Start by adding extra layer of gamification, by awarding points for doing something. This doesn't always have to be something related to English learning, like answering a question or completing a dialogue either. Of course, those are great, but if you really want to sell the students on caring about their points, it's also a good idea to award points for tossing a ball into a hoop, passing a ball between team mates without it being intercepted, or otherwise scoring a goal. The idea is that students can gain points for doing something, but for every time they speak Japanese, a point is deducted. The result is that Japanese use immediately drops off, it might be that ALL SPEAKING will drop off as well, but from there you can build an expectation of 'No Japanese'. Now it's up to you to find a way to insinuate English use into the activity. If they're a well mannered class, then no ball or faux-sport is necessary, and you can award points to the team of whoever has the right answer or completes a conversation point. Even a rowdier class can understand the 'English Only Rules' and after learning to value the points, can be given more 'educational' activities after you've tapped into their competitive side. Teams will help put on a healthy pressure, and encourages players to police each other and at least not speak Japanese.

Giving points for doing something is great, but the rules must be simple and clear. If you're giving out points willy-nilly, students lose motivation and won't value their worth. They must be clear on how to gain points clearly.

Also, be sure to start the game where everyone has five points or so from the beginning, so they have something to lose right from the start. You don't want to put them into the negatives while they're still adjusting to not speaking Japanese.

Lastly, having a clear start and finish for this English-only 'time' will help students from burning out and to clarify your expectation. Have students huddle-up, or shout out in unison "Let's start speaking English", something to let them know that the game has begun, or likewise ended.

A few final points of polish, the best way to keep track of points is not with numbers on the black board, but with something tangible like marbles, folded paper, or coins.
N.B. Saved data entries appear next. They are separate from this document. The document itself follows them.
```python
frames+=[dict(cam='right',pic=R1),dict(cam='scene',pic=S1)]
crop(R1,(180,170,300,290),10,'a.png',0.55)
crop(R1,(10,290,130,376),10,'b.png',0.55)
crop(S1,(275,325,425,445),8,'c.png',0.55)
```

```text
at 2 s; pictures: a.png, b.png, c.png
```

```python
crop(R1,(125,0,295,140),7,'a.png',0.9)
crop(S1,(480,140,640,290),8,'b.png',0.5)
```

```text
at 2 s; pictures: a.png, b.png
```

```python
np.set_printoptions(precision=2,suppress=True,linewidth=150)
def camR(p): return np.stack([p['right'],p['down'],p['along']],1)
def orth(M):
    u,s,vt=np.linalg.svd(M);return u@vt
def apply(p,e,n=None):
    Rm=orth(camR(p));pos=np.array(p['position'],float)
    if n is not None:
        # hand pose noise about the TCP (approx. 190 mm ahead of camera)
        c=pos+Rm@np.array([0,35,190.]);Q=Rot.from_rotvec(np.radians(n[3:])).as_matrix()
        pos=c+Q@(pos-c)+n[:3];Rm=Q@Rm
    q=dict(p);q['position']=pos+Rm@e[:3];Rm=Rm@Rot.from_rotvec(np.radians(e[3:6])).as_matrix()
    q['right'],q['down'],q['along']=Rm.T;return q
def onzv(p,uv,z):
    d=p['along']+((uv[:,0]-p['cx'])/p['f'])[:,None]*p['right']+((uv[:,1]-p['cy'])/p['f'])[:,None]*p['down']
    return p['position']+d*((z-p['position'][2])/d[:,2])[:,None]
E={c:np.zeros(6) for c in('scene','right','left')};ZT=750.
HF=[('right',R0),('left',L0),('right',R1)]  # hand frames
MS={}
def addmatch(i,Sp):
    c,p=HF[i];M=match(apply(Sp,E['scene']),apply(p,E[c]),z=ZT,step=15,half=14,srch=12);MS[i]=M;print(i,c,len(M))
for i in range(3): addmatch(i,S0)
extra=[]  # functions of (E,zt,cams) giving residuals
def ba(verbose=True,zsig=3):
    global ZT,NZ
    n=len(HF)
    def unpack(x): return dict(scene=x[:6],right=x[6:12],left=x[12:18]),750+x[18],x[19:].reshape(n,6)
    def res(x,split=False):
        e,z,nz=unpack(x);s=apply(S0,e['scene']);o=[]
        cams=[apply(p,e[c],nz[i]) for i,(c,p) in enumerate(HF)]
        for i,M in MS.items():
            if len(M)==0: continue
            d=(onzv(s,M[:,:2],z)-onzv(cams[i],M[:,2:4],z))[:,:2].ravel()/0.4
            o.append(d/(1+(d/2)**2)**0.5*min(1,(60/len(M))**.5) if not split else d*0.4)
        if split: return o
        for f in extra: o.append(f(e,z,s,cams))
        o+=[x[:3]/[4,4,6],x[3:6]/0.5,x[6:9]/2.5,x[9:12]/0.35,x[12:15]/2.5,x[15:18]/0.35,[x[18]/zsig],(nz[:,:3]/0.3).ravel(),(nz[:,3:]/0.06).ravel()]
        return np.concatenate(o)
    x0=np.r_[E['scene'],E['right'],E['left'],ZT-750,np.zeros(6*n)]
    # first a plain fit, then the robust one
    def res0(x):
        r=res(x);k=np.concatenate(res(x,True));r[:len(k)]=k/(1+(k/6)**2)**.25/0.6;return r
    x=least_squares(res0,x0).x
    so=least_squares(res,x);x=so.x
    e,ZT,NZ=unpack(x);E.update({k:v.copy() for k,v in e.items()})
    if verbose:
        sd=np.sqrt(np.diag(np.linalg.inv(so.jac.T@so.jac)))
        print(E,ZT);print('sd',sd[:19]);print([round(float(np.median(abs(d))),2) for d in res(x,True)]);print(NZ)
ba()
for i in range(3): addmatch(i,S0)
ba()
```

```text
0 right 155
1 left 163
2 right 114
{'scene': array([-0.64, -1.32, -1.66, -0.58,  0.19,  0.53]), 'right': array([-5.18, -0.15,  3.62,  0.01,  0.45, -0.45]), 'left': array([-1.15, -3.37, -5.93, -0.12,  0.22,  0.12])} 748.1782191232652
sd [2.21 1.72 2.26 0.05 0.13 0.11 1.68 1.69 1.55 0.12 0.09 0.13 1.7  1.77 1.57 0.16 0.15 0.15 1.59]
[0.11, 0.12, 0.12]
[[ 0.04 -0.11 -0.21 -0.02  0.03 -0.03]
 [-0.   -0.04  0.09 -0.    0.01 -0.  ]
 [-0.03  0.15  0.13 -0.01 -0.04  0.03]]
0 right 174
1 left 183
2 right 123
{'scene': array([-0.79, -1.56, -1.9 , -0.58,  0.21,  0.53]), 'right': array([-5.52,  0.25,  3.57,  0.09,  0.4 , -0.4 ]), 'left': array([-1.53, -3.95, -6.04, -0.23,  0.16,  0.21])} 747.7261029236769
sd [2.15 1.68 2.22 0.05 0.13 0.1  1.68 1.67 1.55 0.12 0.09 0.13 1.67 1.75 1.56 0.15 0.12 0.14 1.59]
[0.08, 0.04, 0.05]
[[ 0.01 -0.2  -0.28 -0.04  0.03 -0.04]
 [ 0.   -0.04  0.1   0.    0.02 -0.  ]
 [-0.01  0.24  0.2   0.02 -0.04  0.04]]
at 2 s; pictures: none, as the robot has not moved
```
So that every time a student answers the question, completes an activity, or exchanges with another student, they can swap coins and add it to their own team's bucket. This physical connection can add a lot of value, weight, and sense of reward to the game overall. Likewise if someone speaks Japanese, having them remove that point from their teams collection themselves can be the right kind of traumatic experience (for players mature enough to handle it). This is another reason why it might be good not to keep the score as marks on the board. Students might lose motivation if they are clearly losing, and that ambiguity can be useful and allow you to fudge the numbers slightly and give a better sense of competition.

"Taking points away for speaking Japanese."

This gamifying, or rewarding of standard classroom practice, or for not speaking Japanese, should help motivate students. But in case they are really unmotivated, or competition is too stressful for them, than having teams work together to earn enough points to choose a game they want to play, or some other kind of prize should help motivate them. But rather than a bottom-up approach, I've always preferred a top-down, or threatening approach. Where if the class or a team doesn't get enough points, than they will be punished in some hilarious way. Either by doing an embarrassing dance, push-ups in front of the class, or cleaning-up after the game. Something lighthearted but playfully humiliating is best, but of course, it takes a special situation of overall warmth and acceptance to allow for this kind of good natured ribbing.

Taking points for speaking Japanese can be adapted to fit any lesson, game, or activity with a little creativity and routine, and it is guaranteed to encourage students to at least keep quiet, but at best speak more English.